Reinvestasi ke Infrastruktur
Gubernur menegaskan bahwa tambahan dana akan langsung dialokasikan untuk proyek infrastruktur yang dirasakan langsung oleh publik. Prioritas meliputi perbaikan jalan, peningkatan jaringan drainase, serta pembangunan trotoar yang aman. “Pajaknya harus melahirkan jalan mulus, drainase terurus, trotoar bagus,” ujar Dedi dalam konferensi pers pada 8 April 2026.
Reaksi Publik
Mayoritas pengguna kendaraan di Bandung, Bogor, dan sekitarnya menyambut baik kebijakan ini. Mereka melaporkan proses pembayaran menjadi lebih singkat dan tidak lagi harus mencari dokumen KTP lama yang sering hilang. Namun, di beberapa wilayah, terutama di Bekasi, masih terdapat kebingungan. Warga seperti Siti (56) mengaku belum memahami sepenuhnya syarat baru dan khawatir prosedur balik nama tidak tercakup dalam kebijakan.
Analisis Pakar
Pengamat kebijakan publik Kristian Widya (Universitas Parahyangan) menilai langkah Dedi Mulyadi tepat sebagai respons awal, namun menekankan pentingnya verifikasi prosedural yang jelas sebelum menonaktifkan pejabat Samsat. Azas Tigor Nainggolan, pakar transportasi, menyoroti lemahnya koordinasi internal antara pemerintah provinsi, Polda Metro Jaya, dan Korlantas Polri. Menurutnya, tanpa sinkronisasi yang kuat, kebijakan dapat menimbulkan celah administrasi dan menurunkan kepercayaan publik.
Hambatan di Bekasi
Samsat Kota Bekasi belum menerapkan kebijakan tersebut karena wilayahnya berada di bawah yurisdiksi Polda Metro Jaya. Kombes Pol Komarudin, Direktur Lalu Lintas Polda Metro Jaya, menyatakan masih menunggu kajian hukum dari Korlantas Polri. Sementara itu, masyarakat setempat menilai kebijakan belum jelas, terutama terkait kepemilikan kendaraan yang bukan atas nama pemilik pertama.
Langkah Ke Depan
- Memperkuat sosialisasi internal antarinstansi melalui rapat koordinasi rutin.
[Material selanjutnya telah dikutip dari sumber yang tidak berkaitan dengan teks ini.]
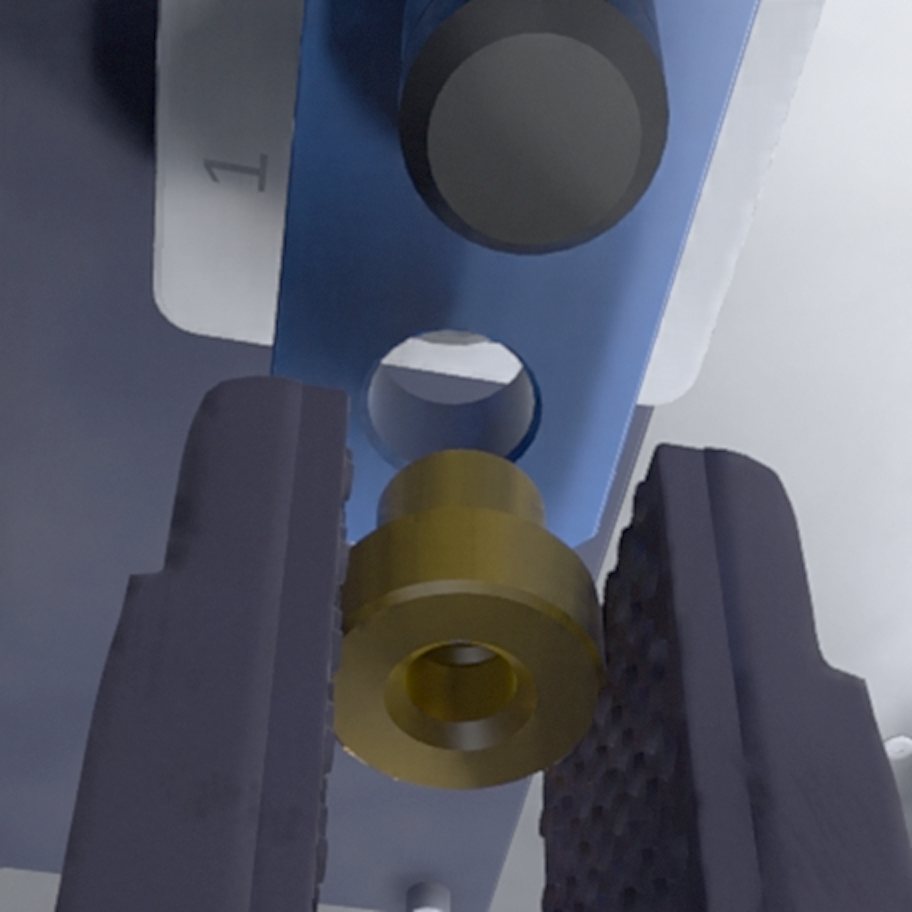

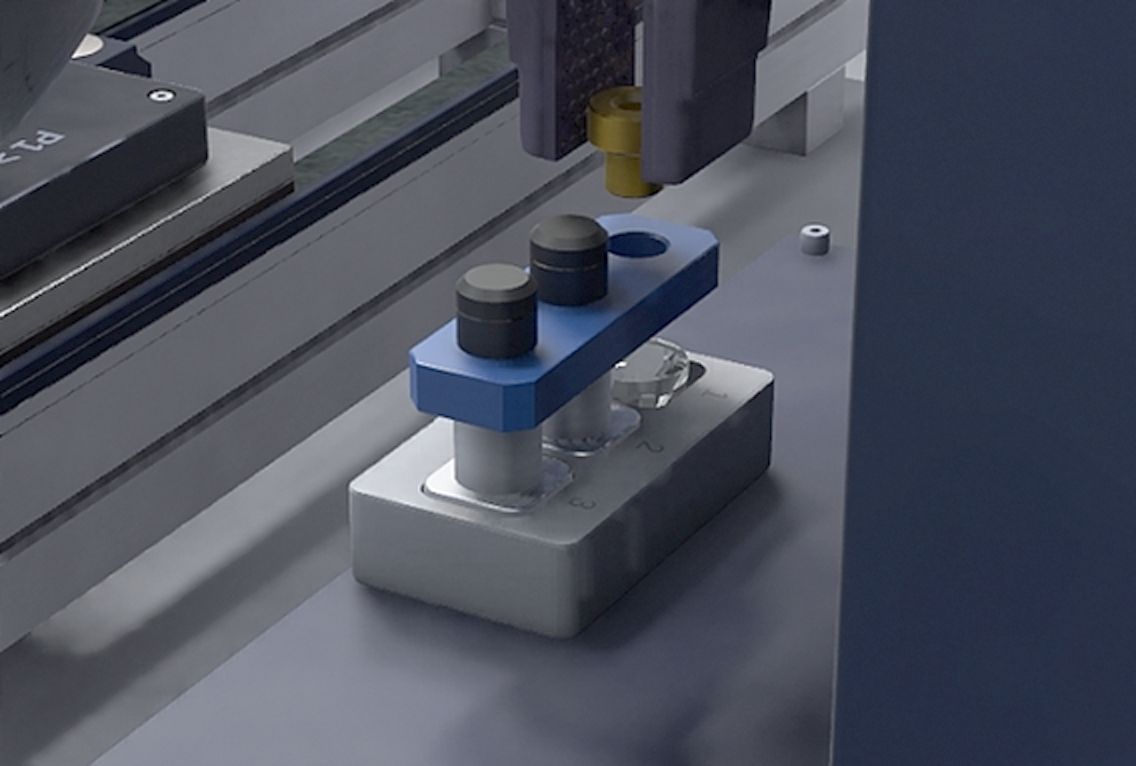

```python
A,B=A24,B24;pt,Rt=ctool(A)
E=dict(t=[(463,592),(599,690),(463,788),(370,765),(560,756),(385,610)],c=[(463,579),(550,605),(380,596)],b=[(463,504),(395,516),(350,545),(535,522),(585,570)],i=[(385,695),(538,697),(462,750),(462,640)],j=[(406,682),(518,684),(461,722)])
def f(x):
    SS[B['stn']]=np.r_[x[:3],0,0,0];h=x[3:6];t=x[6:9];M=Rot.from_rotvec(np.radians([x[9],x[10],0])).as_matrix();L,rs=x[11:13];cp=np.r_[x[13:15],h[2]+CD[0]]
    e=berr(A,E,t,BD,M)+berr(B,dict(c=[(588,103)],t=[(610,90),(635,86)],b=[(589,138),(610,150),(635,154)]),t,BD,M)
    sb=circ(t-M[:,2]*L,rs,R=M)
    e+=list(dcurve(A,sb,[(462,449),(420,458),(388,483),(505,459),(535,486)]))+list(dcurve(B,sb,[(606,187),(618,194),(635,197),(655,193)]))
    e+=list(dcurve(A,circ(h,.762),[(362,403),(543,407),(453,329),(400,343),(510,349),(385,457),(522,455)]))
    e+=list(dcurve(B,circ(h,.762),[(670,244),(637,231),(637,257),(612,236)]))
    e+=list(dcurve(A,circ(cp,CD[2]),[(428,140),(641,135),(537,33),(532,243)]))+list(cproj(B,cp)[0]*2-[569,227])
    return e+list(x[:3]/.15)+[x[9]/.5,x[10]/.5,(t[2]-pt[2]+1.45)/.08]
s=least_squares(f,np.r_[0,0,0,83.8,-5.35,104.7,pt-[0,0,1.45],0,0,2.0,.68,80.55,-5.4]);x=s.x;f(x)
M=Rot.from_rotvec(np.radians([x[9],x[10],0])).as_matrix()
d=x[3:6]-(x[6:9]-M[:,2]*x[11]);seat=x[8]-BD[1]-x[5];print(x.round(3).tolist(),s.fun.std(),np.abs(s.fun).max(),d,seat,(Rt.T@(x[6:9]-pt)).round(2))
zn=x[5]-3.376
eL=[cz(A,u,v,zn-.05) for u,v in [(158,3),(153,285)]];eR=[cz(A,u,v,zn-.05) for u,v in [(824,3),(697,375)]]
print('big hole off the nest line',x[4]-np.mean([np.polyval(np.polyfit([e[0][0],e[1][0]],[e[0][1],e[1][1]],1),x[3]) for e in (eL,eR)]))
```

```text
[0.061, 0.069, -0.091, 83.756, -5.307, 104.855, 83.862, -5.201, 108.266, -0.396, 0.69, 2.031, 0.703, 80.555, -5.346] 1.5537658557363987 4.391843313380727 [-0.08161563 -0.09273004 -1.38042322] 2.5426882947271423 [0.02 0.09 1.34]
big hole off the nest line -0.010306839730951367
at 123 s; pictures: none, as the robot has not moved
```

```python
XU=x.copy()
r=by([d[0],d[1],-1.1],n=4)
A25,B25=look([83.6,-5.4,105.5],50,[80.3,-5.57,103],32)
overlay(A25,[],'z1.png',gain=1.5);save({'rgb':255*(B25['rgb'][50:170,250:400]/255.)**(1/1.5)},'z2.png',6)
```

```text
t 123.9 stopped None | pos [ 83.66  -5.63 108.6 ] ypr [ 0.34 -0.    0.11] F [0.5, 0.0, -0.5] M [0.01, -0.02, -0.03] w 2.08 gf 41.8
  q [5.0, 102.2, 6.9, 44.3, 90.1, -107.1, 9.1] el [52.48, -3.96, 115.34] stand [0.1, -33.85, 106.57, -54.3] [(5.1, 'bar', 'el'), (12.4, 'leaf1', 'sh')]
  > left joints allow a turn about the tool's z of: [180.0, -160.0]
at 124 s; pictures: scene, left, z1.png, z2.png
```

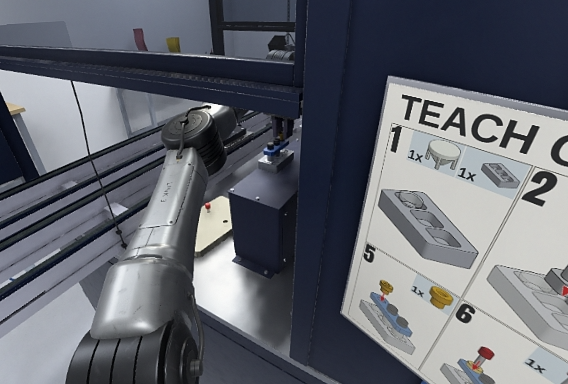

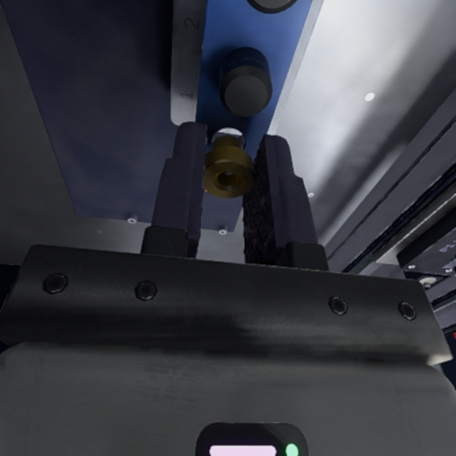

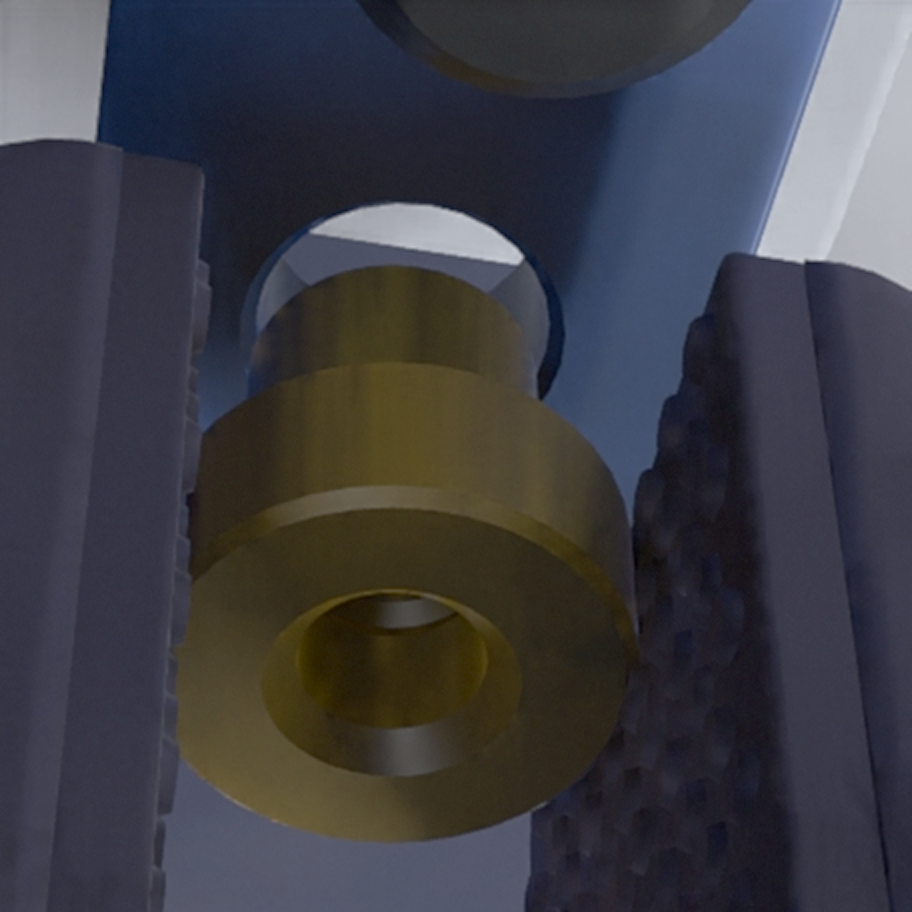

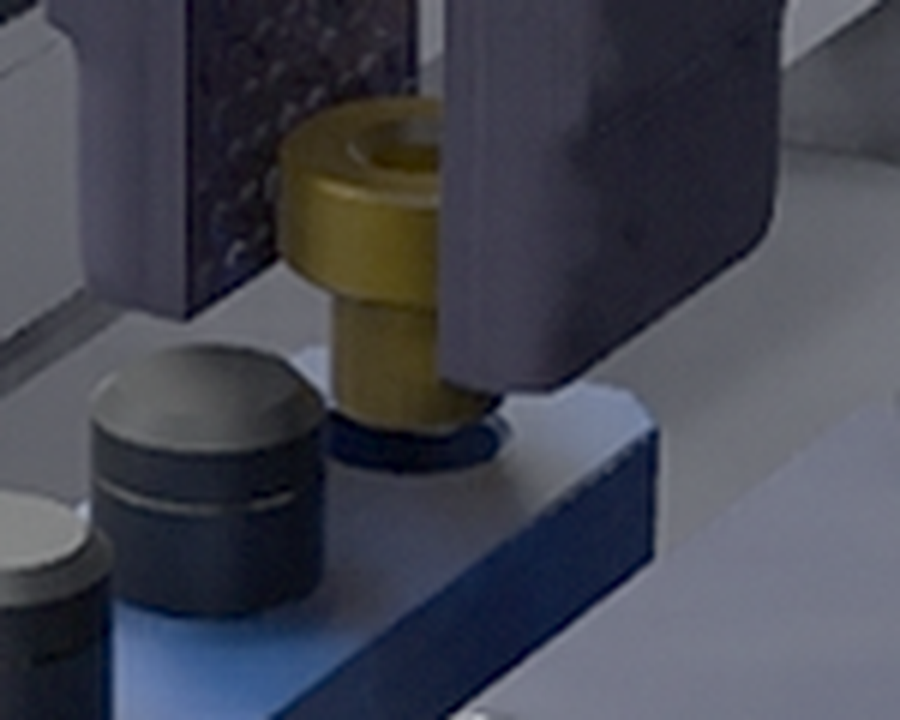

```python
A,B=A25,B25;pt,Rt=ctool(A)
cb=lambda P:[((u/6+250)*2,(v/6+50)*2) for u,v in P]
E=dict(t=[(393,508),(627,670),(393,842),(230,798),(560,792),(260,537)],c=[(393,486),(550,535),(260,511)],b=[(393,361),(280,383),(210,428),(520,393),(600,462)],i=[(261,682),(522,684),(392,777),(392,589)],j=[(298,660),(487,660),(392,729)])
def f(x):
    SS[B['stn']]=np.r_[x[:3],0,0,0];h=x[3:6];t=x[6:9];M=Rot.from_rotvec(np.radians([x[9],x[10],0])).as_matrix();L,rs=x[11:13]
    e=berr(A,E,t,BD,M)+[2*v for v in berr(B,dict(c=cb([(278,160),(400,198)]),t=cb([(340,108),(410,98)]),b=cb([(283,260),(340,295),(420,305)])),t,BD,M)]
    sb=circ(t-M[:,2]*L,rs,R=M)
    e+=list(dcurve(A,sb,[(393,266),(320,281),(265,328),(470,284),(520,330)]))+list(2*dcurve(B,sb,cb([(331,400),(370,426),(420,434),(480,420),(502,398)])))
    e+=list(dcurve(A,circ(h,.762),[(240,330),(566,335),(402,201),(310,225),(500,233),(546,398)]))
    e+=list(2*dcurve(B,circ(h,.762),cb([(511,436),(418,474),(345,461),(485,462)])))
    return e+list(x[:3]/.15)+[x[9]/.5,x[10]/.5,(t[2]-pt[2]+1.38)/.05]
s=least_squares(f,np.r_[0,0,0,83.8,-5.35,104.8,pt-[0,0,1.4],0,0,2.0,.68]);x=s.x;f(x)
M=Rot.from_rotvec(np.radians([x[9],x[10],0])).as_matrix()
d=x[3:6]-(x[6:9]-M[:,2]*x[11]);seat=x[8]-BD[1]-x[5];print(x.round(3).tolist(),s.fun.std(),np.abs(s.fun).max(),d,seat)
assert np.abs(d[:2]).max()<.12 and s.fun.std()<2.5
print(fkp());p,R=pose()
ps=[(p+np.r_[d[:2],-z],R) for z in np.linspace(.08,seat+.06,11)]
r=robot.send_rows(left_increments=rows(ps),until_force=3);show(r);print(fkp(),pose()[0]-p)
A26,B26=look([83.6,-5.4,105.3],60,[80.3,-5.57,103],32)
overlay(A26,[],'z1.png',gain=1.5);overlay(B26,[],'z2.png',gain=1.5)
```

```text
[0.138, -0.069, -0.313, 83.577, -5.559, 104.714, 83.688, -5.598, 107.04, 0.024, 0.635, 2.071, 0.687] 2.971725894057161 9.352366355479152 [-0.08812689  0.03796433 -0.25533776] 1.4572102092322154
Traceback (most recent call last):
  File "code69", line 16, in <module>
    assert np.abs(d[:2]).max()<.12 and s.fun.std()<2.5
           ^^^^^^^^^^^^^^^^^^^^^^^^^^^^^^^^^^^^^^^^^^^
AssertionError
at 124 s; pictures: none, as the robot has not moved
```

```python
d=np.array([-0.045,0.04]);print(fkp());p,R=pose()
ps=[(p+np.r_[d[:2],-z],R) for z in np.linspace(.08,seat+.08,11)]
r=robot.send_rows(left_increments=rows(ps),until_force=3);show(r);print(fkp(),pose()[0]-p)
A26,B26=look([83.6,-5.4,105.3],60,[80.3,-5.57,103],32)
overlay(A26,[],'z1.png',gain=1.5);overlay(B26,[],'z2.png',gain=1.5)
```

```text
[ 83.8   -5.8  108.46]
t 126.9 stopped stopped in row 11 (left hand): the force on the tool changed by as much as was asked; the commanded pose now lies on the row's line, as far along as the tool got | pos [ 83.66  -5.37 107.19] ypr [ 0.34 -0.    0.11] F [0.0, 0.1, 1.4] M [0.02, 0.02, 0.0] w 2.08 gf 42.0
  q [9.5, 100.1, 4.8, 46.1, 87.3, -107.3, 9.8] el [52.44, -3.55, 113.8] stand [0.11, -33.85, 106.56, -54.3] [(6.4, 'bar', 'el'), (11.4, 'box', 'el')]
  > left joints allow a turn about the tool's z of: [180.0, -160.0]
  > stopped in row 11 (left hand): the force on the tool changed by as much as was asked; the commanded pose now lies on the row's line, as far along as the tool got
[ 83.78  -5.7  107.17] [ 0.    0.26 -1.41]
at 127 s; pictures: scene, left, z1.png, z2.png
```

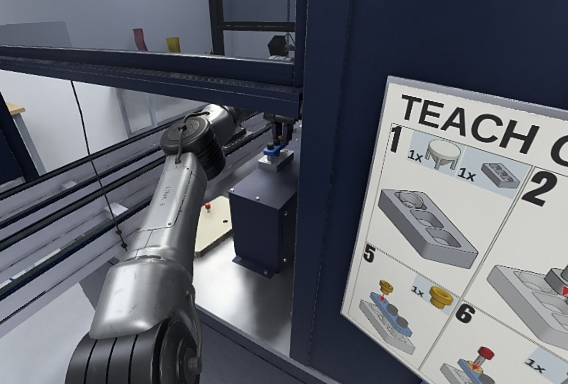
- Mengeluarkan panduan operasional tertulis bagi petugas Samsat di seluruh kabupaten, termasuk yang berada di bawah kewenangan kepolisian.
- Melakukan audit kepatuhan secara berkala untuk memastikan tidak ada penyalahgunaan prosedur pembayaran tanpa KTP.
- Mengoptimalkan sistem digital dengan integrasi data STNK, SIM, dan basis data kepemilikan kendaraan.
- Memberikan pelatihan dan insentif bagi petugas yang berhasil meningkatkan layanan publik.
Secara keseluruhan, kebijakan bayar pajak kendaraan tanpa KTP di Jawa Barat telah terbukti meningkatkan pendapatan daerah dan mempermudah warga. Namun, tantangan koordinasi antar lembaga, khususnya di wilayah yang berada di luar otoritas langsung Pemprov, masih harus diatasi. Dengan langkah perbaikan yang tepat, potensi kebijakan ini untuk memperluas basis pajak dan mendukung pembangunan infrastruktur dapat terwujud secara optimal.